Land Rent and the New Urban Frontiers: The Brazilian Program My House My Life in Perspective (2009 – 2015)

Friday, June 24, 2016: 2:30 PM-4:00 PM
228 Dwinelle (Dwinelle Hall)
Fabian Scholze Domingues, UFRGS/PPGE, Porto Alegre, Brazil
This paper uses the differential rent theory of David Ricardo to offer an economic explanation for the recent rise in property prices and rents seen in Brazil between 2009 and 2015. Unlike the advocates of the existence of a speculative bubble in the housing market, it is proposed that increase price in rents and properties come from the expansion of the urban frontier, largely caused by the public policies of housing geared to low-income classes, namely the massive federal program My house My Life. As in the Ricardian model, the analysis is done by dividing the society into three social classes: workers, capitalists and rentiers. It is argued that nominal prices will not decrease, as would be expected if the origin of the phenomenon had been located in the credit market.

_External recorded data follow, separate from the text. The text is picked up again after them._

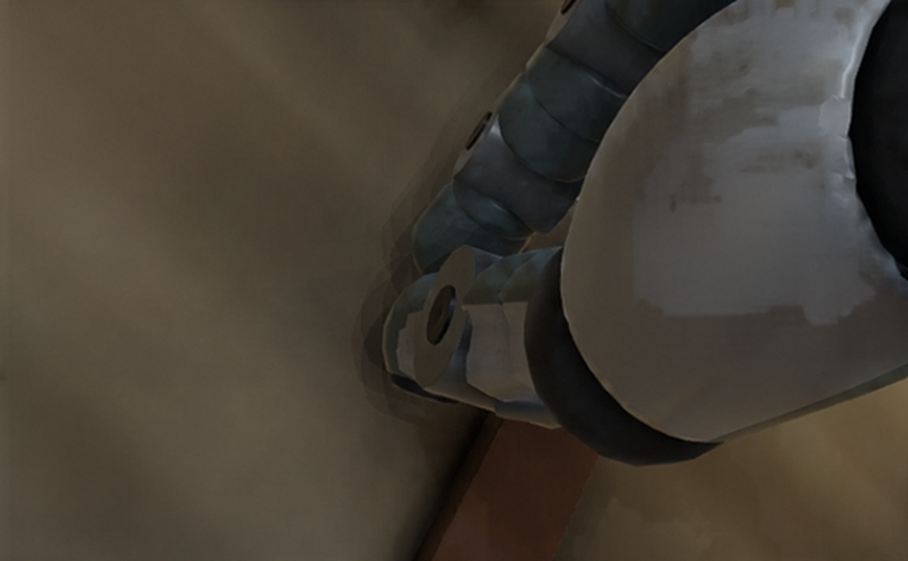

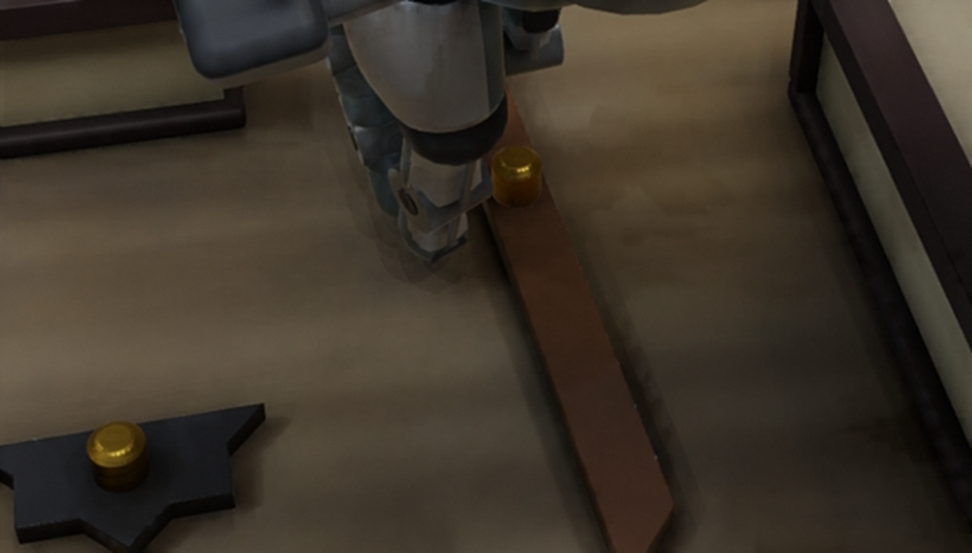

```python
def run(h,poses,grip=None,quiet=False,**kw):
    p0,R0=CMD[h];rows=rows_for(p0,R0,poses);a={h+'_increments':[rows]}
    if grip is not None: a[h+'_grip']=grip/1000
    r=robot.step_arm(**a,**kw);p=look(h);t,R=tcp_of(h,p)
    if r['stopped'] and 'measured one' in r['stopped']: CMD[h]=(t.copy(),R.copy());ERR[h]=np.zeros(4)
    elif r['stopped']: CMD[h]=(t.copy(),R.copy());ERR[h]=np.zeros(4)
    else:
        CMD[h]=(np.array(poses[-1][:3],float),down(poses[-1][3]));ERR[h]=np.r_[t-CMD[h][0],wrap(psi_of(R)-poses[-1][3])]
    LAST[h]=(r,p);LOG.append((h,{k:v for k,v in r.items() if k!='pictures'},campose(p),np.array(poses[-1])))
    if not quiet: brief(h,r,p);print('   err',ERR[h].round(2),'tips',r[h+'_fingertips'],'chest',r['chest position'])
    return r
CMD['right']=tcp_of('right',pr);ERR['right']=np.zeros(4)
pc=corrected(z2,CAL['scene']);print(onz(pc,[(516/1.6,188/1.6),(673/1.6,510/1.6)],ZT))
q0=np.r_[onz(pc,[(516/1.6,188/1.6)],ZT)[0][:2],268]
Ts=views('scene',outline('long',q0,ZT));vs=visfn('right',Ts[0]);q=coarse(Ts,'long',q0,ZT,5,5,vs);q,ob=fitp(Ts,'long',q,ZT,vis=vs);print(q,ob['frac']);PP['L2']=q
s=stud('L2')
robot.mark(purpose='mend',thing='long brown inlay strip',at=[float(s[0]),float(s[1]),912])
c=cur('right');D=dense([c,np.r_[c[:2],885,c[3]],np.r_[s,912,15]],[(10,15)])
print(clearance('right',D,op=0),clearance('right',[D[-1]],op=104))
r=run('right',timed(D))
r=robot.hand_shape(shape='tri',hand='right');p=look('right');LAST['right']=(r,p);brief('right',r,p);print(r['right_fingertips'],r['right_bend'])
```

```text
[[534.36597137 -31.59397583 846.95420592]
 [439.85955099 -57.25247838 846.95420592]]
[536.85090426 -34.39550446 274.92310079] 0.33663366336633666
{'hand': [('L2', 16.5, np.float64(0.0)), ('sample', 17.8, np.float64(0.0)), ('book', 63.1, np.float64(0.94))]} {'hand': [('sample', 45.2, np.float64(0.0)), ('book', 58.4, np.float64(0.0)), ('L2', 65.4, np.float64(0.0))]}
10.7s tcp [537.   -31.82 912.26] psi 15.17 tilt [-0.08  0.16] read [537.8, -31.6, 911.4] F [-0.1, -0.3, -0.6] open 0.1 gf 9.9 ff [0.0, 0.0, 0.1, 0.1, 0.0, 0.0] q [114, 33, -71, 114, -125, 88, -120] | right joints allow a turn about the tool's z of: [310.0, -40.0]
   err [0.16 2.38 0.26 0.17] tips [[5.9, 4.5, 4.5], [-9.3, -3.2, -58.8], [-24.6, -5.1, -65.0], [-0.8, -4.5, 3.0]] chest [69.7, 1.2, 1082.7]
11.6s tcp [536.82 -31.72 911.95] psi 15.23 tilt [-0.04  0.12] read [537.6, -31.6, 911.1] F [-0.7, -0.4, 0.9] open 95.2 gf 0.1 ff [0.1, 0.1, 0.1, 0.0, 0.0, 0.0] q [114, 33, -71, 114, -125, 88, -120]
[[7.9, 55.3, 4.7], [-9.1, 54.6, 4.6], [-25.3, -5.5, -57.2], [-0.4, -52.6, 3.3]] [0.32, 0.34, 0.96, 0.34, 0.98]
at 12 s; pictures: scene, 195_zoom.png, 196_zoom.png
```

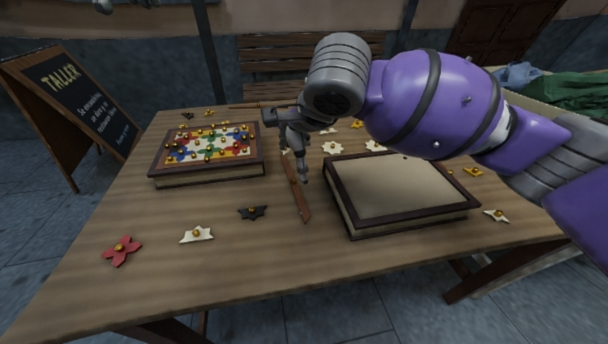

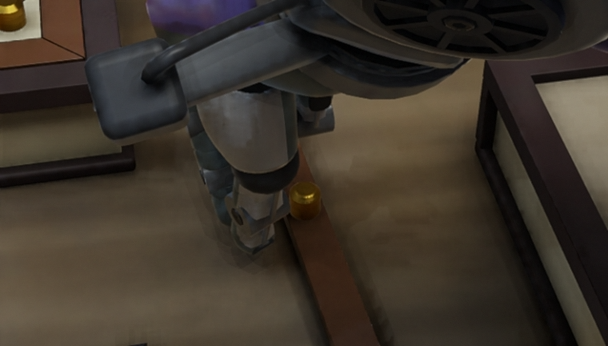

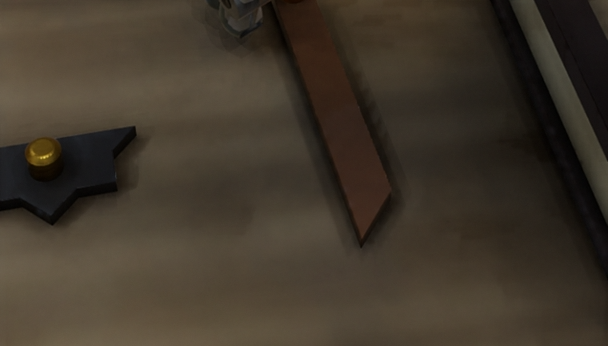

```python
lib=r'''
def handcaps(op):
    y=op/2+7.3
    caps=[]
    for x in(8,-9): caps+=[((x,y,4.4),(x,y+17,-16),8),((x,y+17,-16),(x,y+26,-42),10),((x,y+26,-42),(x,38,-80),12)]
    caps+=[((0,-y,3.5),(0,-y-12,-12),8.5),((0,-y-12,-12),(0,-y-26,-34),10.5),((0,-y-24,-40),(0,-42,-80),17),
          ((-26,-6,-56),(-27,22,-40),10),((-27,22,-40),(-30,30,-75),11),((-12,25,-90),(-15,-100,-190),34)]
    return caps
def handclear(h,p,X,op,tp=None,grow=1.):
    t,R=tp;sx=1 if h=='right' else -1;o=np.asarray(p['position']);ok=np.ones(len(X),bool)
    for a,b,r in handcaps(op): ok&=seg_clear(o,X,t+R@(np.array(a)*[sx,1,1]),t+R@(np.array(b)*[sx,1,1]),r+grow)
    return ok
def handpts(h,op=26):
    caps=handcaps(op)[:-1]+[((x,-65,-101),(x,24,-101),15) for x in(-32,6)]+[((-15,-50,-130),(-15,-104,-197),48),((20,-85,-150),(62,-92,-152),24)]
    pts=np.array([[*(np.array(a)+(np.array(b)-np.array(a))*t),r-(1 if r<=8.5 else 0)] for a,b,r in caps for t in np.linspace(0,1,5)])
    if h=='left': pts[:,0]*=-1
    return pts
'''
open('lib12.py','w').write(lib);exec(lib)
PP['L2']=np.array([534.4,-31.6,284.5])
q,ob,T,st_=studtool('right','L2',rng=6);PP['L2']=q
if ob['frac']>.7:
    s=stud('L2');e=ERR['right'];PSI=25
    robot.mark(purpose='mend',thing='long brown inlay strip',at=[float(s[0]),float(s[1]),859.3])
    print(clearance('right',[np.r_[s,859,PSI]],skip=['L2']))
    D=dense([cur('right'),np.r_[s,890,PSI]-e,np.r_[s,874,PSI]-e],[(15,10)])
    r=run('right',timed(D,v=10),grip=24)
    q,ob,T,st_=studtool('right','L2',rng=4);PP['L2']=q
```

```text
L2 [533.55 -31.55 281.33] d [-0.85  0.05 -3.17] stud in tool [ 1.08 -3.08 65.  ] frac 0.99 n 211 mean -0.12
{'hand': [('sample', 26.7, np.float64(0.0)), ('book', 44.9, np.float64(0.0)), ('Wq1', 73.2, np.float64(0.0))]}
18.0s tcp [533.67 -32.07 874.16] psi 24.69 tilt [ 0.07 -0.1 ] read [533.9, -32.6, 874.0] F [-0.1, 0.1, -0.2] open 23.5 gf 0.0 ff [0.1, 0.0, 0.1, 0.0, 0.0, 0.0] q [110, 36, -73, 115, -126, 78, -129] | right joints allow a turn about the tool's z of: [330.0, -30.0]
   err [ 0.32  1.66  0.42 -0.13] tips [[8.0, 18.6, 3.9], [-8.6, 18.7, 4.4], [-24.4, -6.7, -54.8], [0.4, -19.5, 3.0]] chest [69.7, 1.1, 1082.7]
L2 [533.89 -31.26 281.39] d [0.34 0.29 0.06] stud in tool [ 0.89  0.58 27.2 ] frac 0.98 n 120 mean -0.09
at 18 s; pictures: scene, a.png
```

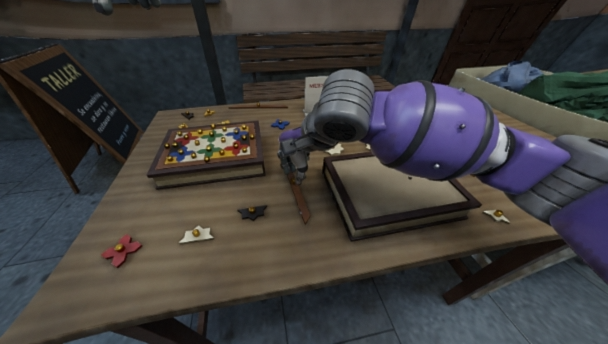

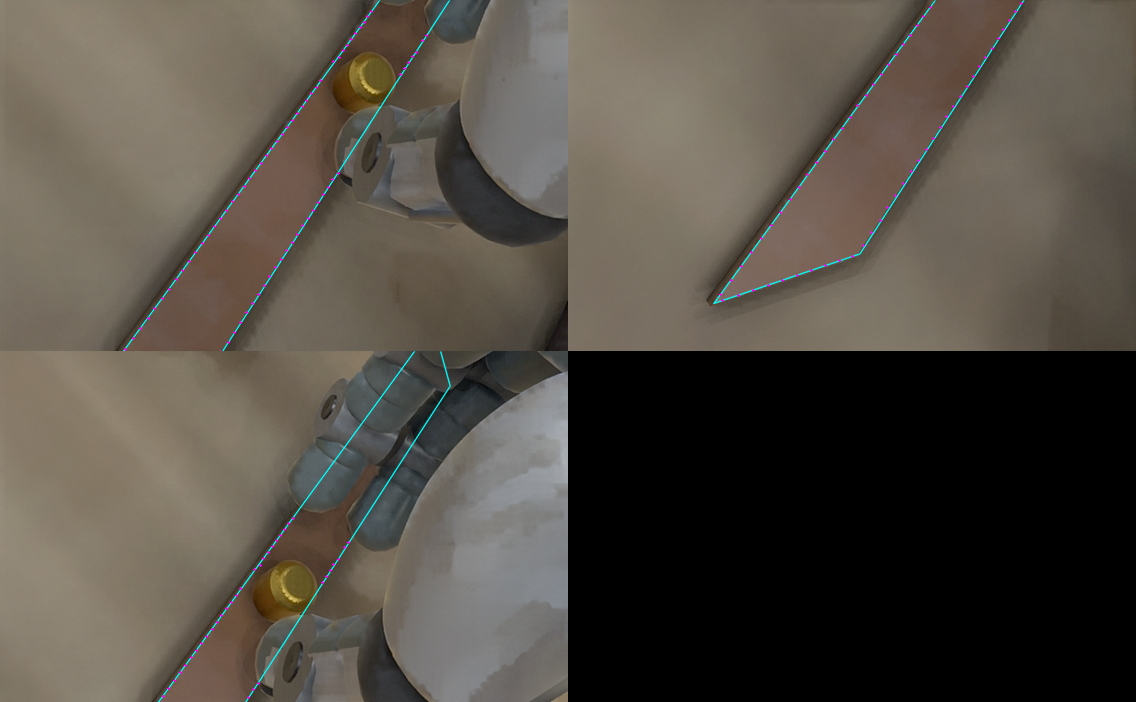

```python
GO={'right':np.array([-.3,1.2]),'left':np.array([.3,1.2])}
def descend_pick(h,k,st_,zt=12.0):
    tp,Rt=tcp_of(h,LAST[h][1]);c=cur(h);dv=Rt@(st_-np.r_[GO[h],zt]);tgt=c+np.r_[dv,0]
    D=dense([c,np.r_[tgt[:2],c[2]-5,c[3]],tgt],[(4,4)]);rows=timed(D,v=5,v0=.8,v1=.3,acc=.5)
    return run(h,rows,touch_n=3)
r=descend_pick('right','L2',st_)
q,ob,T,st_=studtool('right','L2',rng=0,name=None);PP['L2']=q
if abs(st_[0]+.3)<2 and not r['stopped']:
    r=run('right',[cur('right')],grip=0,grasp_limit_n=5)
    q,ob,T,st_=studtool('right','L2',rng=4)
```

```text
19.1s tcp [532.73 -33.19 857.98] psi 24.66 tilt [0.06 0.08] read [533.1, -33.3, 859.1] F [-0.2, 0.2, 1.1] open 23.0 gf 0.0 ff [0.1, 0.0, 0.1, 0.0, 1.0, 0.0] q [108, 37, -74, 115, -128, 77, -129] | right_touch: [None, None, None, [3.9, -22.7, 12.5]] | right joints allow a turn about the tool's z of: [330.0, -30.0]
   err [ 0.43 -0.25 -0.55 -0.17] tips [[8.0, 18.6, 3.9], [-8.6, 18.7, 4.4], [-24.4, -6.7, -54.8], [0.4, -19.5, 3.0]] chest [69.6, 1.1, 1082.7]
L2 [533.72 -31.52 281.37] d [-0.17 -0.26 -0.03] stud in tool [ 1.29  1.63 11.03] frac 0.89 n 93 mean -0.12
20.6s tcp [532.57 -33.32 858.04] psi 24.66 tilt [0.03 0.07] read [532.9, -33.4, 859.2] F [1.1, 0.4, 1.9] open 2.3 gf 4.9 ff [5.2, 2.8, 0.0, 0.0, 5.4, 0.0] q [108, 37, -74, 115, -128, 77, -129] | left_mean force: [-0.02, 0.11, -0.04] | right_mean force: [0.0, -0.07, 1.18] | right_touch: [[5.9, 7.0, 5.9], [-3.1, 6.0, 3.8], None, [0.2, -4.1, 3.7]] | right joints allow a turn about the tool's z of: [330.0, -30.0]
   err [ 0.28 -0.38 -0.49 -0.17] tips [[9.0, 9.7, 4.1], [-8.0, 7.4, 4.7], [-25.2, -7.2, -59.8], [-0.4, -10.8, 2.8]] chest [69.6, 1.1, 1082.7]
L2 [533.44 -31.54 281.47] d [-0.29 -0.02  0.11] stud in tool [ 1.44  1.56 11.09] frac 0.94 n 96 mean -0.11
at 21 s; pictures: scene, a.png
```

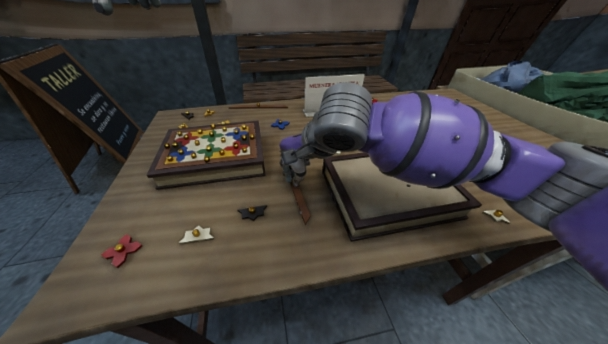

Thus, the main beneficiaries of this policy is the class of rentiers, not the worker class, neither the capitalist class. The differential rent theory also allows explain movements of gentrification and exclusion, ie revaluation central areas with good urban infrastructure, but degraded, resulting in the exclusion of large population, removed to areas far from the center of metropolitan areas. As a result, to solve the long term problem of housing shortage and ensure the right to housing, the government should create a coordinated set of regulatory measures for the housing policy. These policies should aimed not only housing construction, as well as control of the rent prices, to reduce the excessive burden on housing, and  create of a social tax on vacant dwellings, to curb property speculation.